This is for prebuilt machines. Seems pretty easy to test. Turn the thing on, put it in sleep mode, then record the power draw from the PC PSU. Monitors are not included.
You'll see the Dieselgate of PCs. It's very efficient and underclocked while being tested, but when a customer registers the product with the website, the driver app installs the normal performance profiles.
As long as it's trying to trigger on idle, I don't see how it would ever cause me a problem. If the CPU load is sufficiently low for cores to park, then let them.
If you want to disable core parking when not idle, that's fine, but it wouldn't even affect the measurements taken by this law.
Idle is pretty well defined. It's when you close the lid of the laptop or hit suspend. The CPU stops running entirely and ram is given some power to persist data.
Still a very annoying law because it prevents you from enabling stuff like wake-on-lan on modern PCs. You have to turn off all the power compliance toggles in the BIOS or it will power off the NIC and break a bunch of other stuff. If the vendor doesn't let you disable compliance mode, you're SoL.
Idle PCs consume roughly 0% of the country's energy. If they wanna reduce it anyway, they should put an energy star sticker on computers so people can save money with more efficient machines.

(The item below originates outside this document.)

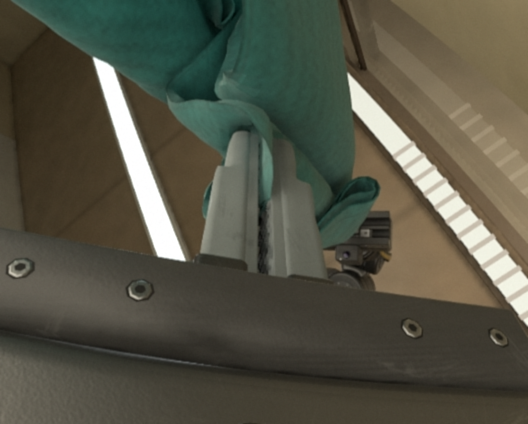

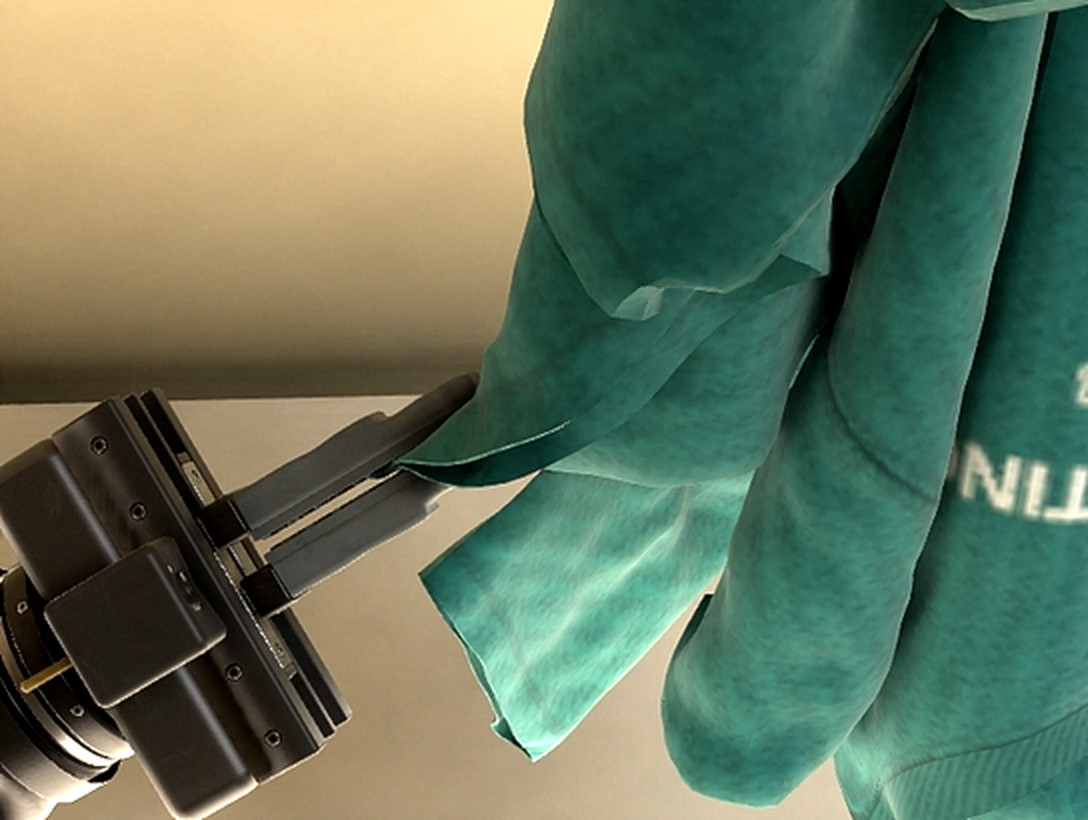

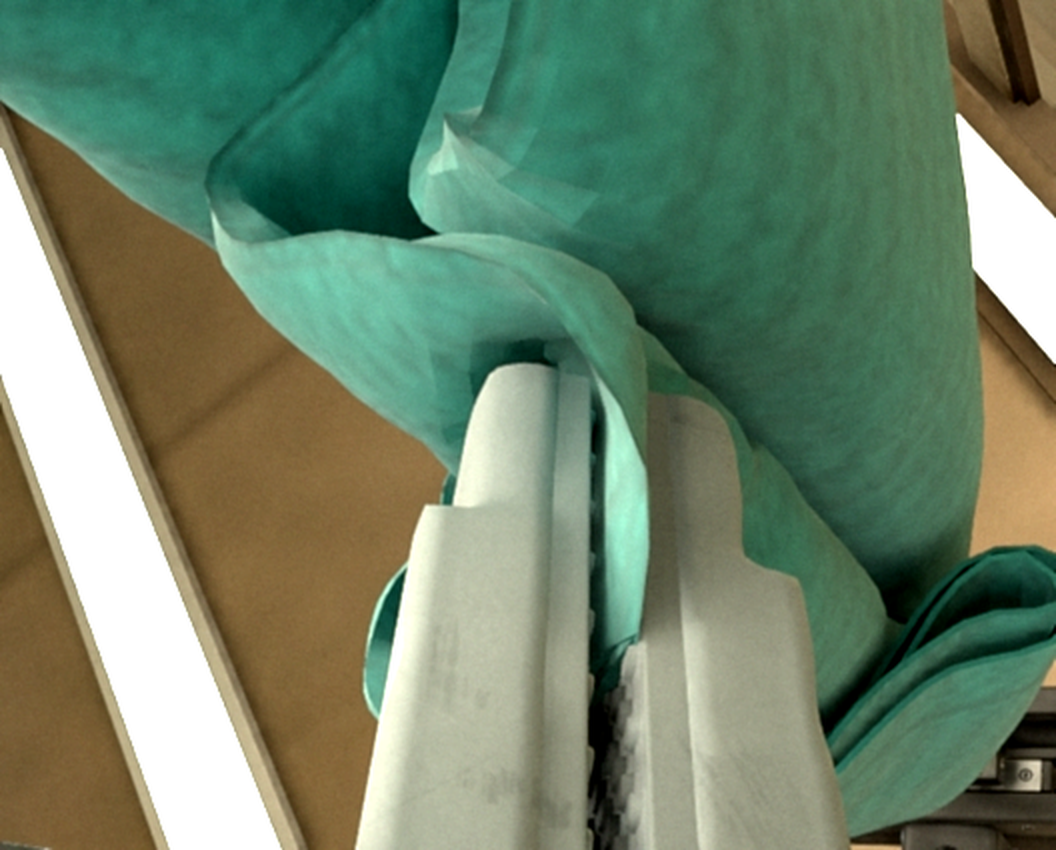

Why can you not use wake on lan? Apple devices still have full networking capabilities while using less than 1w. It doesn't take over 11w to wake on lan unless the firmware is insanely inefficient.
This law will get mobo vendors to fix their products causing power savings world wide.
WOL and similar features do not change power consumption and this is not where the listed PC's fail. They fail on idle/standby power consumption and to be clear - there is NO reason they have to. Similar spec'd PC's can be purchased that meet these requirements.
Hmm I assumed that this was similar to the EU reg which did lead to NICs being turned off even when you have WoL enabled. The NIC definitely affects idle power consumption and I would not be surprised if vendors take the path of least resistance (disabling features that are only used by "power users") until their hardware meets the requirements.
I'm sure similar PCs meet the requirements, and I'm also sure they're more expensive on average because they are newer. Too bad consumers are not allowed to make choises for themselves.
Few PCs draw much power when idle. A dual-monitor flat screen setup probably draws more than most idle computers (but yet not in power saving state).